А Разумовский отобрал у него труселя:
— Во-первых, это мои, вот номер. А во-вторых, не удивлюсь, если наша одежда фактически стерильна. Продезинфицирована. Сам не знаю, почему, но такое впечатление.
А Калюжный:
— А мои где тогда? И как эта гнусь соображает, что жрать, а что оставить?
Артик встряхнул еще одну шмотку, но это оказалась почти чистая майка. Моя, я ее забрал. Пришлось перетряхнуть все небольшое на этой решетке, чтобы найти все трусы. Мошки, которых мы согнали, постепенно оседали обратно.
Разумовский встряхнул большое — оказались Динькины штаны, еще слишком грязные, чтобы их надевать — и сказал:
— Как соображает… Ну, как… Как осы Нгилана соображают, кому вводить легочное, а кому желудочное? Предположу, что у лицин есть способ им объяснить.
— Фигово объясняют, — хмыкнул Калюжный. Он крутил пуговицу на Динькиных брюках.
— Не оторви, — сказал я. — Иголок с нитками у них, может, и нет.
— Да стой ты, потрогай! — сказал Калюжный.
И точно: пуговица была чуть-чуть шероховатая на ощупь, будто мелко-мелко обкусанная: в круглых таких вмятинках.
А Динька все тянул:
— Ну мужики, ну без нас же приземлится шар-то… Охота посмотреть!
А Калюжный:
— Не, вы видали, ёлки? Они же пуговицу обгрызли! Они её, бля буду, обгрызли! Решили, что грязь присохшая…
А Динька:
— Надо же, пластмассу едят… Ну, ладно, пойдёмте наверх-то!
Ладно. Трусы и майку я надел. Калюжный нож носил засунутым под завязанное одеяло, как за пояс, а теперь хотел в трусы пихнуть, только нож провалился — и он стоял, как балда, с ножом и пустой тарелкой. Артик все одеяла свернул и сложил — и на них тут же мошки насели. И уже ничего не оставалось, как идти туда, наверх.
Ужасно не хотелось. Подстава там ожидалась, просто живот крутило. Но я просто не видел разницы, идти или не идти. Не пойдём — они, если захотят, сами потащат. Я опять думал, что вообще не надо было сюда соваться, и опять думал, что иначе сами в лесу сдохли бы. В общем, очень паршивые вещи крутились в голове, пока мы из этой мушиной прачечной поднимались на самый верх.
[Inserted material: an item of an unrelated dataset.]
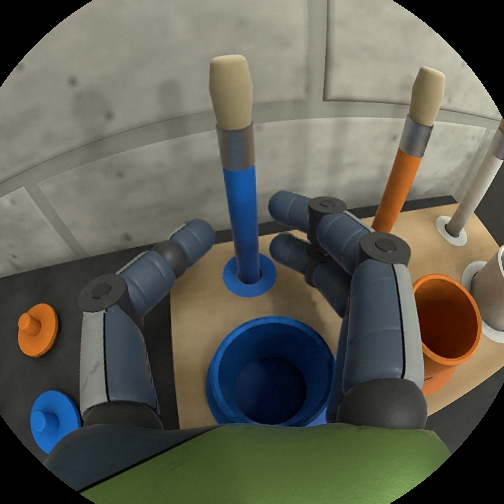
А когда вышли, оказалось, что там много народу. Ихнего народу — попадались незнакомые, видимо, те, кто утром в лес уходил. Некоторые смотрели наверх, где громадный воздушный шар, золотистый, блестящий, медленно плыл по розоватому вечернему небу прямо на нас, как парусный корабль; несколько, видно, мужиков возились с какими-то скобами и канатами — наверно, чтобы его привязать, когда причалит. Скобы были вделаны, похоже, давно и насовсем: нормальное тут дело — принимать воздушные шары.
Крыша была широкая, во мху и с бортиками. Чисто по размеру на неё и вертолёт бы поместился без проблем — правда, не факт, что выдержала бы вертолёт. Никакой черепицы, никакого рубероида, никаких вообще таких вещей, которые удерживают воду — я ещё подумал, что, по идее, течь должна такая крыша.
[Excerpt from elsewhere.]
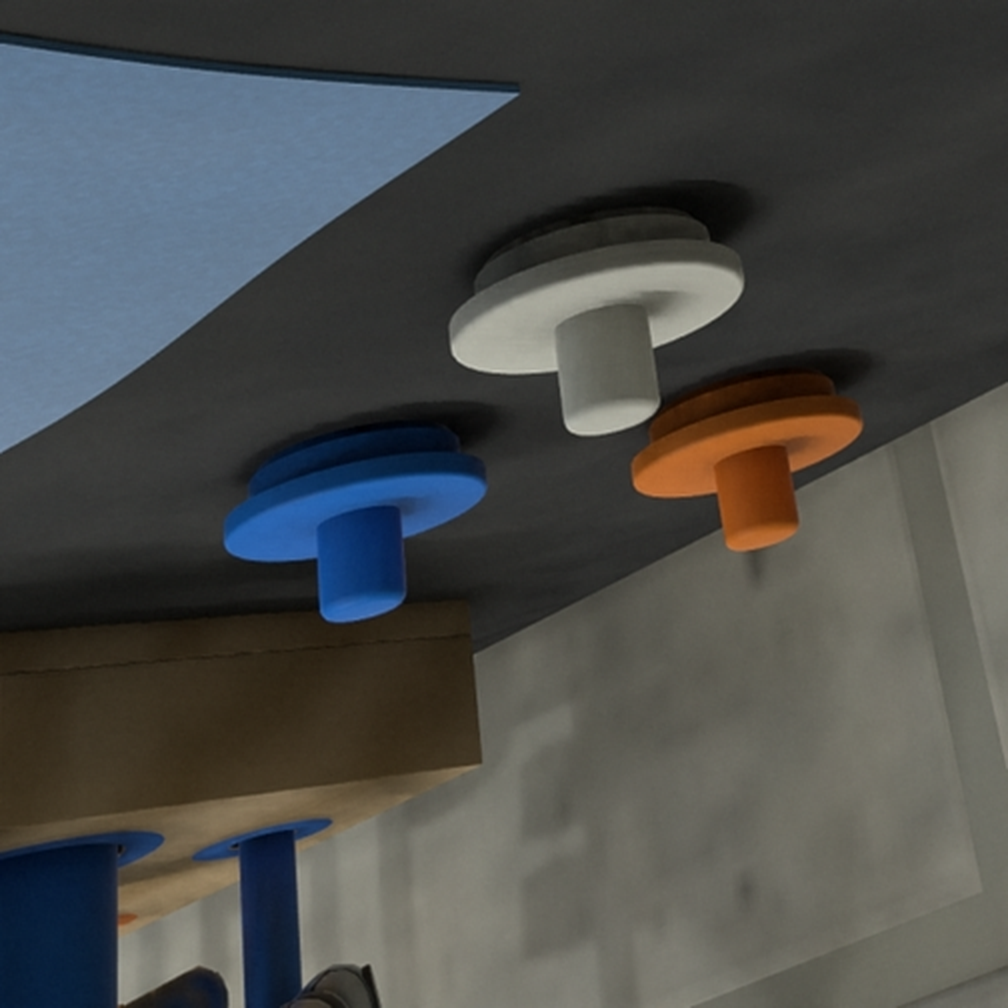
Но самое оно — что ничего спецназовского я не видел и не чувствовал. Чебурашки друганов ждали и встречали, такое было чувство. И, вроде, обрадовались, когда нас увидели.
Цвик с довольным видом подбежал к Диньке, в нос его нюхать. Нгилан всех нюхнул по разику — убедился, что нам лучше, не иначе. Лангри с Разумовским натурально обнюхался, цирк смотреть. Потом ещё эта маленькая блондиночка, с блохами, забрала тарелку у Калюжного, а тот как-то смутился, потерялся и сперва тарелку потянул к себе, а потом сунул ней — она захихикала и зачирикала, совсем как наши девчонки. И все улыбались, показывали на шар: «Цин-цин, вин-вин, цин-вин», — и задирали головы.
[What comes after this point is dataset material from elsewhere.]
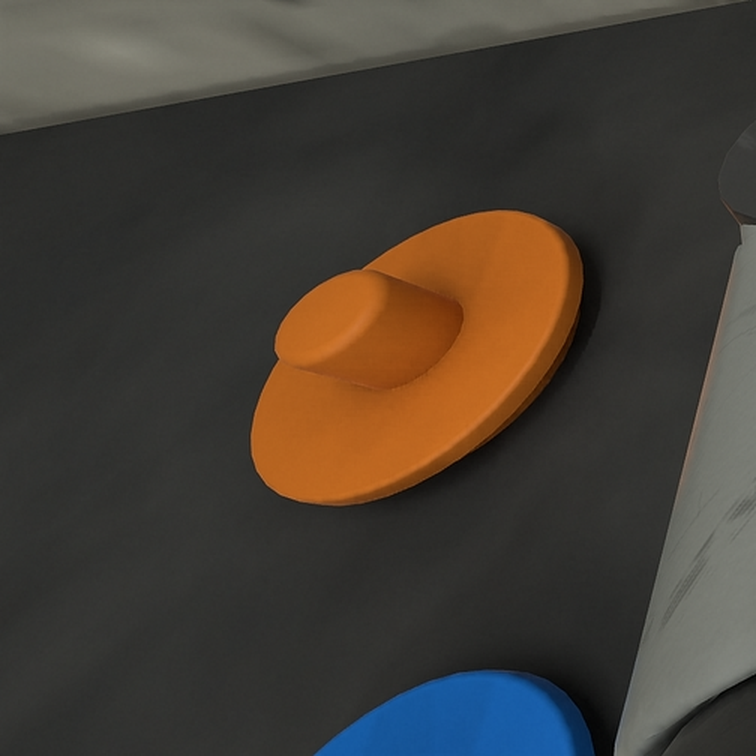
Рыженькая в бусах подошла ко мне, мёдом от неё пахло, как духами, а носик оказался влажный, как у кошки. Я её понюхал, как тут по вежливости полагалось — и прямо напротив вышли её глаза, почти наши, тёмные, влажные… улыбнулась, дотронулась своим обезьяньим пальчиком…
И вдруг меня как током шарахнуло. Прямо тряхануло — она испугалась, зацокала, стала меня гладить по руке. Я ей покивал, тоже погладил — ну да, что-то вдруг дёрнуло, бывает, нервный, мол — но так и не успокоился до конца.
У всех чебурашек-то — не руки, а обезьяньи лапы. В шерсти с тыльной стороны, а ладонь — ну, не похожа там кожа на нашу совсем. А вот во сне у меня — у ТЕХ — были руки.
Человеческие руки.
Оборудование здешнее, местное, а руки — человеческие. Чётко видел, помню.
Стал вспоминать ещё — вспомнил, что не только руки, а всё. Вот это номер.
Мне, оказывается, снилось, что нас — свои. Но тут. Из-за того, что тут — и показалось, что чебурашки. Но в натуре… вот тебе и ясновидение.